The Second Factor: Arising Out of or Relating to Defendant’s Activities

 

The Federal Circuit held that SnapPower's claim for a declaratory judgment of noninfringement directly arose from LDG’s activities directed at Utah. The submission of the APEX Agreement by LDG was the catalyzing event leading to the lawsuit, aligning closely with the principles articulated in Burger King Corp. v. Rudzewicz, 471 U.S. 462 (1985). There, the Supreme Court emphasized that the defendant’s activities must create a substantial connection with the forum state, which the Federal Circuit determined was met by LDG’s targeted actions through APEX, “directed towards SnapPower in Utah and aimed to affect marketing, sales, and other activities in Utah.” Decision at 9-10.

 

The Third Factor: Reasonableness of Exercising Jurisdiction

 

On the issue of reasonableness, the Federal Circuit concluded that asserting personal jurisdiction over LDG in Utah was fair and reasonable. The Federal Circuit rejected LDG’s assertion, adopted by the district court, that allowing declaratory judgment jurisdiction in this case would “open the floodgates of personal jurisdiction and allow lawsuits against any APEX participant anywhere in the country.” Decision at 10-11. The court emphasized that no compelling case was presented by LDG that would render jurisdiction unreasonable.

 

The court was satisfied that engaging in a process like APEX, which targets a specific seller’s activities in a specific state, has reasonably foreseeable judicial consequences in that state.

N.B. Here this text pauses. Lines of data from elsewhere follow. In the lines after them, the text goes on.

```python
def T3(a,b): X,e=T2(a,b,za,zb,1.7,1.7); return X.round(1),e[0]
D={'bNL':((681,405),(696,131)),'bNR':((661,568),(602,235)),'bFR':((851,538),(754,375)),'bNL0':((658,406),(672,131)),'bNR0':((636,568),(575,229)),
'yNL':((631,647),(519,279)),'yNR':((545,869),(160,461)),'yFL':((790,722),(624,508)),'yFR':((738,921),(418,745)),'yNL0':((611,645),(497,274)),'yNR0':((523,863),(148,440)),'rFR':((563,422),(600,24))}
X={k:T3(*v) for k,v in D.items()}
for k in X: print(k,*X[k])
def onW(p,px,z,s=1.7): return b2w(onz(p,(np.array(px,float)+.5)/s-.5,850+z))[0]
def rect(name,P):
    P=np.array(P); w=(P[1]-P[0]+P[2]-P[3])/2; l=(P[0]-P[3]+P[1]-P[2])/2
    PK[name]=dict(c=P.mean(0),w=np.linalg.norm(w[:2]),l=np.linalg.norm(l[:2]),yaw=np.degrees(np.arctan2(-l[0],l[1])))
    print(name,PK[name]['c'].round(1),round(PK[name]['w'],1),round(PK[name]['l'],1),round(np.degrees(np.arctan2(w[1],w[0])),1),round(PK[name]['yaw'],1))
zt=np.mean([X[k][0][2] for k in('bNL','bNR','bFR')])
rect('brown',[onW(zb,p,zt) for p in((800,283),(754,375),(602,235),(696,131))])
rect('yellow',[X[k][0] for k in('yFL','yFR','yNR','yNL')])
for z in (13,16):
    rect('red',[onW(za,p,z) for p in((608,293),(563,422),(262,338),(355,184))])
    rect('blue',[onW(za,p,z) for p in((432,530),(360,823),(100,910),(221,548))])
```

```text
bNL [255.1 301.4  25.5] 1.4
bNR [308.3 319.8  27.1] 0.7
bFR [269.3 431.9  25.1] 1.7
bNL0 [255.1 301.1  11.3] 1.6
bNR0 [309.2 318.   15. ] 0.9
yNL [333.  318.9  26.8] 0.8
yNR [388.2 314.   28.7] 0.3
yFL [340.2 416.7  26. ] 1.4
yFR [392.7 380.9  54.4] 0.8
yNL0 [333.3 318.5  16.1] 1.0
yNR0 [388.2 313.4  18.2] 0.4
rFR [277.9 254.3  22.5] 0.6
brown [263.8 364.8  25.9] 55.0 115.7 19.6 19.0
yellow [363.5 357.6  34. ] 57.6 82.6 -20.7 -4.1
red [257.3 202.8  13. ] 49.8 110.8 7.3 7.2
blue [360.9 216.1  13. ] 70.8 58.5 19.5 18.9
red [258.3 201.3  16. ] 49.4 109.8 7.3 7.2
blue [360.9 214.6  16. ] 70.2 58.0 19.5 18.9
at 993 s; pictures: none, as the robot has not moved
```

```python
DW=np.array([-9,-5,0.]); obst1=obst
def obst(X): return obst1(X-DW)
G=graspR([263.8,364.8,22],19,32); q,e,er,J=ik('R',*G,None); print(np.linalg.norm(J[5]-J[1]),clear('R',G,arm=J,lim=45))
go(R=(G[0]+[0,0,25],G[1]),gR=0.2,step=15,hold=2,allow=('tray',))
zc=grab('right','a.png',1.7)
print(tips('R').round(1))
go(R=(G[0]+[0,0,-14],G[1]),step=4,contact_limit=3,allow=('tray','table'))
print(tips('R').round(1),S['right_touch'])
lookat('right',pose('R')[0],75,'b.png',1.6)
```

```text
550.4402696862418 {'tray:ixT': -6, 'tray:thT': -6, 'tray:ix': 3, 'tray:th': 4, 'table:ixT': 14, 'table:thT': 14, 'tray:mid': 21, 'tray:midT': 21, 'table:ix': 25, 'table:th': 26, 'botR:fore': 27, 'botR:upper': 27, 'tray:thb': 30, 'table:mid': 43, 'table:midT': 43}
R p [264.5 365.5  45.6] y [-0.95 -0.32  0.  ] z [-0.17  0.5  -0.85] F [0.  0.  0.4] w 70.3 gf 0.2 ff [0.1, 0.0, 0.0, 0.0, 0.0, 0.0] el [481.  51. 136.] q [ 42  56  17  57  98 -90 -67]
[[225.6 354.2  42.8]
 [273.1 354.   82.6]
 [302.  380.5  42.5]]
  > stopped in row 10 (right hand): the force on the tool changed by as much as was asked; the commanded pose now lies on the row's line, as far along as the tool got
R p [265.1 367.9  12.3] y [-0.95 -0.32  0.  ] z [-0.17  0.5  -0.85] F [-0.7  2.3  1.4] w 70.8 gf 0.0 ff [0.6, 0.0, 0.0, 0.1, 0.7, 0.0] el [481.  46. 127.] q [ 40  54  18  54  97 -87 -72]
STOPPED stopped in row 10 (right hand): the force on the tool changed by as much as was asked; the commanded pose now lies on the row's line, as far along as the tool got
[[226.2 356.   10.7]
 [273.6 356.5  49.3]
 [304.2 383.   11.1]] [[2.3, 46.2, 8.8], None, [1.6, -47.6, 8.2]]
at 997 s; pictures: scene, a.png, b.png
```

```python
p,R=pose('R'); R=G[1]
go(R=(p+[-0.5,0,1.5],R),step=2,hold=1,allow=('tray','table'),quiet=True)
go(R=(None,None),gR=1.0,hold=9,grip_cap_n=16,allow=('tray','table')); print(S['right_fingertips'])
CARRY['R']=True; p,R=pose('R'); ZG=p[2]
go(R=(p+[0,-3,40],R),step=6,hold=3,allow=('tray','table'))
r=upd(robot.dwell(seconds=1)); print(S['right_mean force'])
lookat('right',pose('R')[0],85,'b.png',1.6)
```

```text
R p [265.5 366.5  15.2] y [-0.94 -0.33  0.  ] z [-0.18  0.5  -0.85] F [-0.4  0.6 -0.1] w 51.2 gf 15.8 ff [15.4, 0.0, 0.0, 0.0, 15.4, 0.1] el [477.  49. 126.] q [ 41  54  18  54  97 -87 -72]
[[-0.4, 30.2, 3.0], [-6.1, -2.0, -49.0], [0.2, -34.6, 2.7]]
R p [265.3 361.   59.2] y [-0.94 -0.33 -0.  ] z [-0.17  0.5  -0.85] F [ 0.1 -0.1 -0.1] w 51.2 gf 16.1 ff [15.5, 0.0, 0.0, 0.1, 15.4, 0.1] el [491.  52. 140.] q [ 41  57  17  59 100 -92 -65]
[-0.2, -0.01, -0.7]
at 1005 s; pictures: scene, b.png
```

The Federal Circuit explained that patentees such as LDG face such a risk only for those online listings that they specifically target for removal through APEX—a foreseeable and manageable risk. Presumably, LDG could have eliminated the risk of suit in Utah by sending a traditional cease-and-desist letter rather than unleashing APEX.

 

Conclusion

 

The Federal Circuit's decision in this case illustrates the evolving landscape of patent enforcement in the age of online commerce, especially where patent owners employ third-party platforms like Amazon to enforce their rights. Patent owners must now consider the jurisdictional implications of using third-party enforcement procedures such as the APEX program. By initiating such actions, patentees potentially expose themselves to litigation in any U.S. jurisdiction where a targeted seller operates. Going forward, patent owners must now assess the benefits of using third-party enforcement tools against the risks demonstrated in this case that can lead to unintended legal battles in distant forums.